Around midnight, if you're still standing, The Box will just be warming up. Walker's Court has always had a certain reputation, and The Box leans into it with both hands and possibly a whip. Halloween here is burlesque meets Hieronymus Bosch, and you either love it or you're definitely in the wrong postcode. Bring your sense of humour and leave your judgement at the door — you weren't using it anyway.

But here's what you need to understand about Halloween in Soho: it's not about hitting every spot on some exhaustive list. It's about the fact that you can start at The French House nursing a half-pint (they still don't do full ones) surrounded by people who might be artists or might be lunatics or might be both, and somehow end up at dawn watching the street cleaners on Berwick Street while discussing philosophy with someone dressed as a sexy Caravaggio painting.

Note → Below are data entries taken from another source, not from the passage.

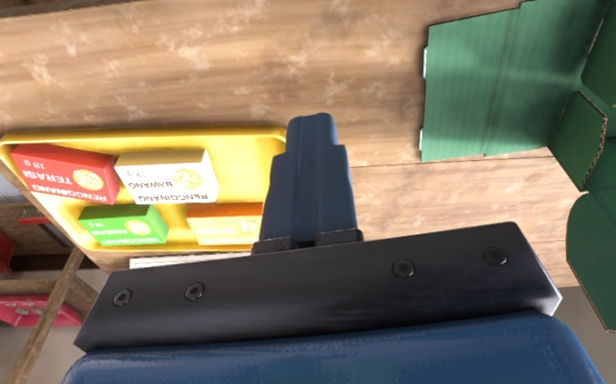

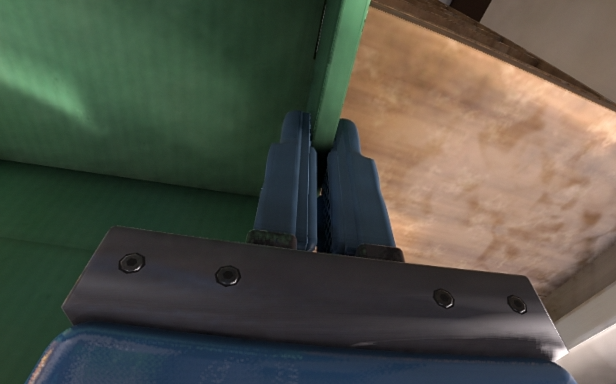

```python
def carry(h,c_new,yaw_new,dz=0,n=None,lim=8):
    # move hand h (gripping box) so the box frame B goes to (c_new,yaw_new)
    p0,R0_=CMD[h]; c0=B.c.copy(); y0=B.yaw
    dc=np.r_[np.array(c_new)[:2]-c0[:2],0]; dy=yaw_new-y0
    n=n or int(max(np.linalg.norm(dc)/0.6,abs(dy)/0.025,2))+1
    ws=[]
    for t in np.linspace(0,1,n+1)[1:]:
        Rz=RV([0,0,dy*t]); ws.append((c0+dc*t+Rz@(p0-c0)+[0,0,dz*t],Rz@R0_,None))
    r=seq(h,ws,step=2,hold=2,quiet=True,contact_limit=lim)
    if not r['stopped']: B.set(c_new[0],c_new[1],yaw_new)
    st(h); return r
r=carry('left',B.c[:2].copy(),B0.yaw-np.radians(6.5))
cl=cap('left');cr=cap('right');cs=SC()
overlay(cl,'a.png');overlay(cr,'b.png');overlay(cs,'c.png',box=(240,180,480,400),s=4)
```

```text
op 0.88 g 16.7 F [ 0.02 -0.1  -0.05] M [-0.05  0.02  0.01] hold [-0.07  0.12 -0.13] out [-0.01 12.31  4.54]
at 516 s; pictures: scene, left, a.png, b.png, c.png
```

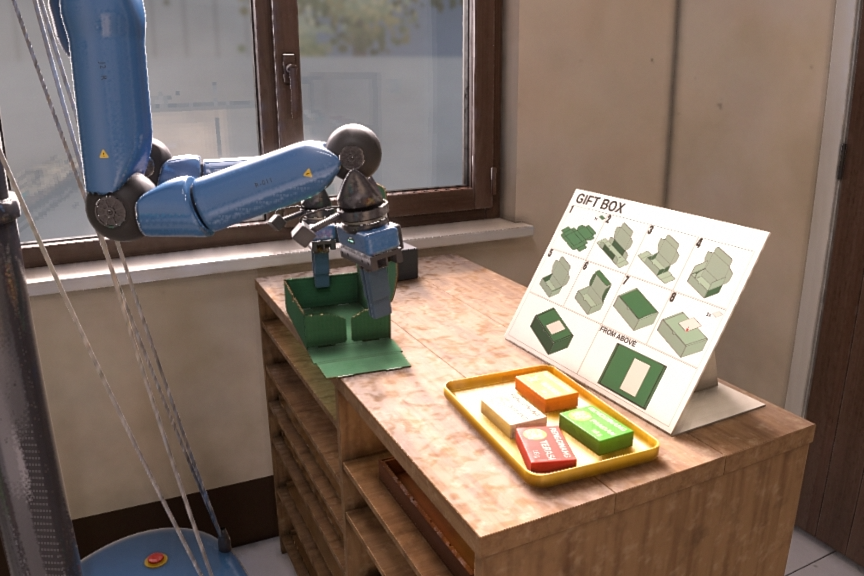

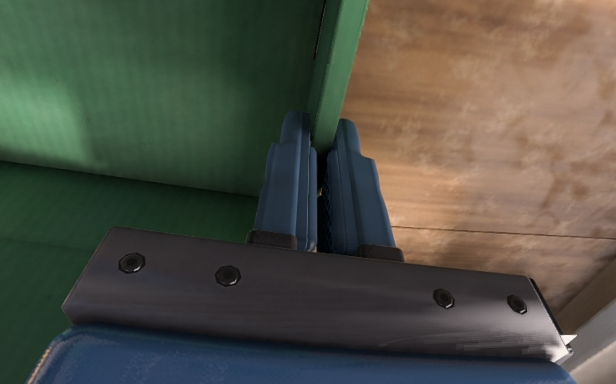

It's about the way Soho Theatre always manages to programme something perfectly weird for Halloween week — some dark comedy that makes you laugh so hard you forget you're also mildly disturbed. It's about stumbling past Soho Revue and seeing candlelight flicker in a gallery window, some installation about mortality that looks accidentally perfect framed by the street.

The neighbourhood does this thing on Halloween where it becomes both more and less itself. More theatrical, more excessive, more willing to commit to the bit. But also more honest, somehow. Less apologetic. Because if you can't be strange in Soho on Halloween, where can you be strange?

By 2am, the whole postcode feels like it's vibrating on a different frequency. Someone's organised an impromptu ghost tour of the basements under Dean Street — the old smugglers' tunnels that may or may not exist, depending on who you ask and how much they've had to drink. NQ64 is still going strong, all neon and nostalgia, people settling feuds over Street Fighter like it's pistols at dawn.

And then, eventually, inevitably, you find yourself back where you started. Maybe at Swift's basement bar this time, quieter now, the Halloween chaos fading into something softer. Or on a corner of Old Compton Street as the sky starts to lighten, watching the last of the drag queens heading home in sensible trainers, wings folded until next time.

Soho on Halloween isn't about the spooky or the scary. It's about transformation, sure, but mostly it's about permission. Permission to be weirder, louder, more yourself or more someone else entirely. The neighbourhood's been giving that permission for centuries — to artists and outcasts, to dreamers and dealers, to anyone who needed a place where strange was the baseline rather than the exception.

The costumes come off, but the feeling lingers. That sense that for one night, the city's creative chaos aligned perfectly with the calendar. That Soho showed you exactly what it's always been: part saint, part sinner, and on Halloween, wearing both masks at once and somehow making it work.

Which is, when you think about it, just Soho being Soho. The rest of the year just doesn't notice quite as much.